3-) Ama en az bunlar kadar önemlisi, Türkiye’nin önerdiği Yunanistan’la işbirliği içinde, geri kabul edilen her mülteciye karşılık bir Suriyeli mülteciyi AB’ye gönderme planının sonuç verdiğinin çok kısa bir süre içinde anlaşılmış olması.

Planı önerirken Türk yetkililer insan kaçakçılarının bu rotadan sonuç alamayınca en fazla on gün içinde Ege yolunu terk edeceklerini söylüyorlardı.

Bu tahminler doğru çıktı.

Dün açıklanan AB raporunda, Merkel’in Türkiye’ye geldiği 2015 Ekim ayında günde ortalama 6,929 kişi olan kaçak göçmen akımının, anlaşmanın uygulamaya konduğu 4 Nisan’dan itibaren ortalama 97’ye düştüğü yazılıyor.

Dün konuştuğum bir yetkili, “Önceki gün 63 kişi saptadık, bu iş bitiyor artık” dedi.

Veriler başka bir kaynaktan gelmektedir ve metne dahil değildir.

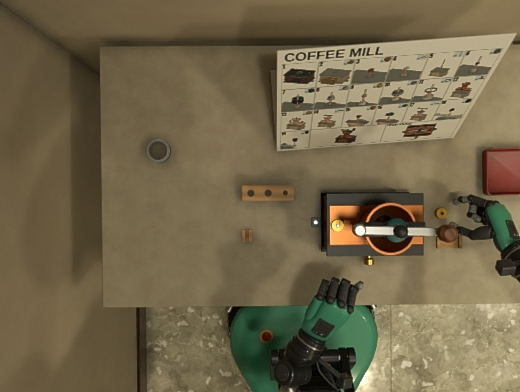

Buradan ne sonuç mu çıkıyor?

Bu sonuçlardan sonra hiçbir AB hükümeti, sırf Türk vatandaşlarına vize vermemiş olmak için yeniden başlayacak bir göç akınının hesabını seçmeni karşısında vermek istemeyecektir.

Merkel, 23 Nisan Egemenlik Bayramında yanına AB Konseyi Başkanı Donald Tusk’u da alıp Gaziantep’te mülteci kamplarını ziyaret etmeyi planlıyor, Başbakan Davutoğlu’yla birlikte.

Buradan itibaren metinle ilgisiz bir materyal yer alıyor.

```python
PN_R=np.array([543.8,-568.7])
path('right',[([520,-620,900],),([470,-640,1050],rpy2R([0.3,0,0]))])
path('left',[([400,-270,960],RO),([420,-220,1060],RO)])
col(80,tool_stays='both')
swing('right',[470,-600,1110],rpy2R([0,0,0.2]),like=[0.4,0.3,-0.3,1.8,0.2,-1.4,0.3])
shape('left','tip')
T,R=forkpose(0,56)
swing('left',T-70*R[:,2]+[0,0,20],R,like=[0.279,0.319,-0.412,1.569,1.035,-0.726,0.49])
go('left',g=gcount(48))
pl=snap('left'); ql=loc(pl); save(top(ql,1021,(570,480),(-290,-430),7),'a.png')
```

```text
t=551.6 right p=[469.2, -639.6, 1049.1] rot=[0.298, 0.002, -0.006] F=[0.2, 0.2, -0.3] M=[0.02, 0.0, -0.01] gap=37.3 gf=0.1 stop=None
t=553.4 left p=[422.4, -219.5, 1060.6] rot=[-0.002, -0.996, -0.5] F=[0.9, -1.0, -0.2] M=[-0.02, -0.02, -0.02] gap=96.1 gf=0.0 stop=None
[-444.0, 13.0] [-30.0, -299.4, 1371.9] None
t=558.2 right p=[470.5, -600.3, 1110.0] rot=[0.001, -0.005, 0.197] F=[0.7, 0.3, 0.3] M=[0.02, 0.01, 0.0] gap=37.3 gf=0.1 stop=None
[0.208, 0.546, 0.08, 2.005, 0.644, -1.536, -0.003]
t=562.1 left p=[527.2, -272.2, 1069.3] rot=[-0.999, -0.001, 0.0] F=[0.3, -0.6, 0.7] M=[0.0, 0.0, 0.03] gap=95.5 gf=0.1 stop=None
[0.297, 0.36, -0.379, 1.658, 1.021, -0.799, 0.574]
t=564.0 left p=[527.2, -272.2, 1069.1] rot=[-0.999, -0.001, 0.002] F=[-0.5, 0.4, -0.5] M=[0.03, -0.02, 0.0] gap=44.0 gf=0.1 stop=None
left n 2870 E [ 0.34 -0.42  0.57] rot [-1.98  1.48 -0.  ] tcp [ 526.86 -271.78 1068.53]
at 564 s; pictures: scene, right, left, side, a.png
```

AB’den Türkiye’deki demokratik hayata yönelen eleştirilerin ne vize serbestisine, ne bu anlaşmanın uygulanmasına engel olacağına şahsen ihtimal vermiyorum.

Siz bu durumu başka şekilde ifade edebilirsiniz, ulusal çıkarların fırtına koşullarında korunması da diyebilirsiniz, Almanlar gibi “realpolitik” de.

Davutoğlu’nu o kadar kendinden emin konuşturan işte bu tablodur.